Je ne sais pas s’ils sont rassurés, car nous vivons vraiment une période qui provoque beaucoup d’incertitudes, mais ce qui est certain, c’est que de notre côté, nous faisons tout pour qu’ils soient sécurisés et qu’ils se sentent bien. Aujourd’hui, les stages à la montagne, les moments balnéo, ce sont des choses qui ne sont pas possibles, mais nous travaillons sur d’autres détails matériels. Nous allons par exemple aménager des endroits pour que les joueurs se sentent mieux. Un détail qui peut paraître anodin : nous venons d’installer un babyfoot pour les joueurs. Et ils sont aussi sensibles à cela. Je prends souvent le temps de parler avec ceux qui sont passés par le club (ils et elles sont nombreux) et ce qui revient dans les conversations, c’est qu’à Ivry, il y a des attentions qui, cumulées, font que l’ambiance qui y règne n’a pas de prix. Nous voulons continuer à avoir ces intentions les uns envers les autres. 

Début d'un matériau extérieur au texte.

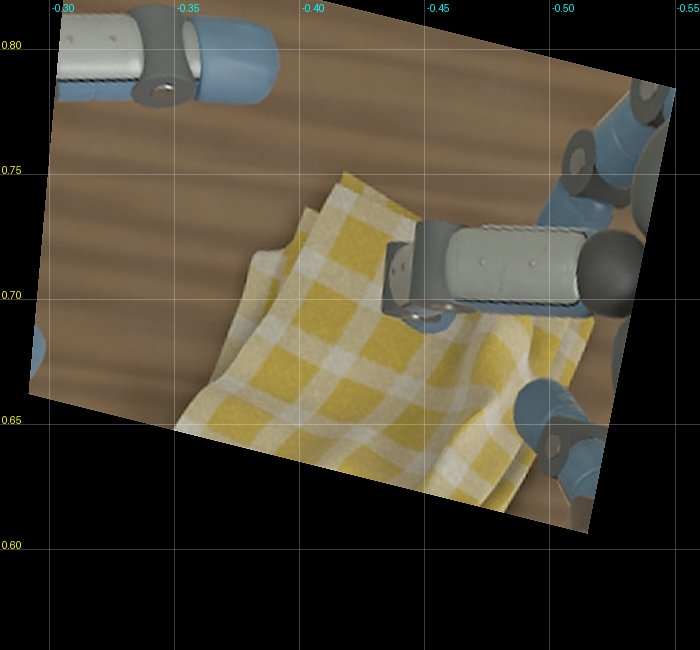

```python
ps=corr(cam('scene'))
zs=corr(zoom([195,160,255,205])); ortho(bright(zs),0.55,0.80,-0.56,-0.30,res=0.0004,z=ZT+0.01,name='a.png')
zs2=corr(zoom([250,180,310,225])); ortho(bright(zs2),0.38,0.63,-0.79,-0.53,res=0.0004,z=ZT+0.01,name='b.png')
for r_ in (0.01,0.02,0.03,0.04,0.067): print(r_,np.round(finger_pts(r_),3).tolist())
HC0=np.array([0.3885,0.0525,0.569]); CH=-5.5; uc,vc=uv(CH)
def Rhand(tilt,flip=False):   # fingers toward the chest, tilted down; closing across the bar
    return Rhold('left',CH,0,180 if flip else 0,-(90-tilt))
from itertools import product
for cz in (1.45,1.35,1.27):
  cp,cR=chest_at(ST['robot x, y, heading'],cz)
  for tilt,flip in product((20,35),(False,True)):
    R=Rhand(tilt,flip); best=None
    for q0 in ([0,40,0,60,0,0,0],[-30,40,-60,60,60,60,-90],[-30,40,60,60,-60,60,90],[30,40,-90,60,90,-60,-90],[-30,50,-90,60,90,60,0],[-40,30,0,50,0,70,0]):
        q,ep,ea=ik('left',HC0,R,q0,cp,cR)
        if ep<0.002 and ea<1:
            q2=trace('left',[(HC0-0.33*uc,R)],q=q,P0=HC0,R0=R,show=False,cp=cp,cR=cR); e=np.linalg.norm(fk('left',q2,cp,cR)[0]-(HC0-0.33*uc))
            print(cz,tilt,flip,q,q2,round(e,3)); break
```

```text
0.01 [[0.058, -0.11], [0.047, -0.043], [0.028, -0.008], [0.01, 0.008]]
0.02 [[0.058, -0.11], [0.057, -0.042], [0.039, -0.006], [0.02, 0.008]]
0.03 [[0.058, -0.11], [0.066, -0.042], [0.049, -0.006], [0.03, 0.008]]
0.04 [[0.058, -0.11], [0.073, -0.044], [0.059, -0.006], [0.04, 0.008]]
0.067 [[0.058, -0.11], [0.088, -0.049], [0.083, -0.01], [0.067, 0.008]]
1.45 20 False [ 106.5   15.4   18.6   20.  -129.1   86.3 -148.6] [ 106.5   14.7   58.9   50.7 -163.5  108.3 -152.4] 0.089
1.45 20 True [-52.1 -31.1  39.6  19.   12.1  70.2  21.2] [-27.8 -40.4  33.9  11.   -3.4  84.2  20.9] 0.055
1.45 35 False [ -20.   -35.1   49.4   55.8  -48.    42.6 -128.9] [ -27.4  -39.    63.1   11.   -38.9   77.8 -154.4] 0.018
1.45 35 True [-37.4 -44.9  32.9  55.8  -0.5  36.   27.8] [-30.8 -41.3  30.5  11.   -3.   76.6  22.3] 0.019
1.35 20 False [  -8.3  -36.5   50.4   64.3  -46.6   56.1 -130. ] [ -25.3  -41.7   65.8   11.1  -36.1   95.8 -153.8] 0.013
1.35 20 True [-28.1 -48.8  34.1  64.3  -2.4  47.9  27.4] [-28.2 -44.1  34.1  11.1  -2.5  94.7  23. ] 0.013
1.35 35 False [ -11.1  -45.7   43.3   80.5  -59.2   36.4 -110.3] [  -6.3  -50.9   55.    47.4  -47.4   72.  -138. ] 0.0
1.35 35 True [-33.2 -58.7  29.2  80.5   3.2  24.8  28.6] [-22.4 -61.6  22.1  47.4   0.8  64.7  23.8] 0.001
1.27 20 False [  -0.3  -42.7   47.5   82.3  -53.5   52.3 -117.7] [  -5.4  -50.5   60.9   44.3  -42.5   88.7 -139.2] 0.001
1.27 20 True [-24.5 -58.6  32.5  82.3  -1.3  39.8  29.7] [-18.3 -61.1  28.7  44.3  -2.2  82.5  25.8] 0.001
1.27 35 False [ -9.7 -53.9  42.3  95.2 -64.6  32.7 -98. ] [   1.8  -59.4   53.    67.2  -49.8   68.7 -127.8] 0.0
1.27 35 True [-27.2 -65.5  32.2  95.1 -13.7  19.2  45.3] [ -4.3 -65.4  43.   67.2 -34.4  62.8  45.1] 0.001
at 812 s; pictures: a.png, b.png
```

C’est avec ça que l’on bâtit des collectifs différents ?

Nous avons vu des belles choses de la part de l’équipe depuis le début de saison. Je pense que nous pouvons regretter notre match face à Dunkerque, mais cela fait partie d’une saison. J’espère que nous aurons moins de regrets sur la suite. Ce dont je suis heureux, c’est que les joueurs ont su se retrouver sur cette préparation, ils se sont saisis des outils mis à disposition. Les nouveaux s’intègrent parfaitement, à l’image de Ruben Rio qui parle déjà pas mal de mots de français et qui d’ici 6 mois devrait être nickel. C’est un signe fort dans la vie d’un groupe ! 

Surtout il y a des grosses satisfactions avec Mate Sunjic comme capitaine et gardien titulaire, Léo Martinez, vice-capitaine, qui a pris un sacré volume comme demi-centre et passé une nouvelle étape. Il a un jeu qui correspond à l’enthousiasme et l’engagement que nous voulons mettre. Nous avons peu vu nos Scandinaves pour le moment, alors qu’ils sont potentiellement les titulaires sur les bases arrières droites et gauches. C’est dire, puisque les autres joueurs ont montré des très bonnes choses eux aussi. Et si sans eux, nous arrivons à faire des belles choses, nous pouvons espérer encore plus de stabilité et de bons moments sur le terrain ensuite. Nous pouvons faire de cette saison, de cette traversée de tempête, quelque chose de fondateur. J’ai envie d’avoir un maximum de ces joueurs avec nous la saison prochaine d’autant que je sens que l’équipe est prête à relever le défi sportif qui se présente. Il y a une soif de terrain, une envie, mais il est vrai que la situation génère un climat anxiogène.

La période n’est pas adéquate pour pratiquer du haut niveau, pour faire ce que le handball de performance doit être : un spectacle sportif, un lieu de convergence pour tous les acteurs – supporters, licenciés, partenaires –. Nous avons déjà été touché par une première vague de covid. Il n’y a pas eu de choses graves, il n’y a pas eu de malades. J’espère que nous n’allons pas être touché par une 2e vague et que nous allons pouvoir mener cette saison inédite à son terme.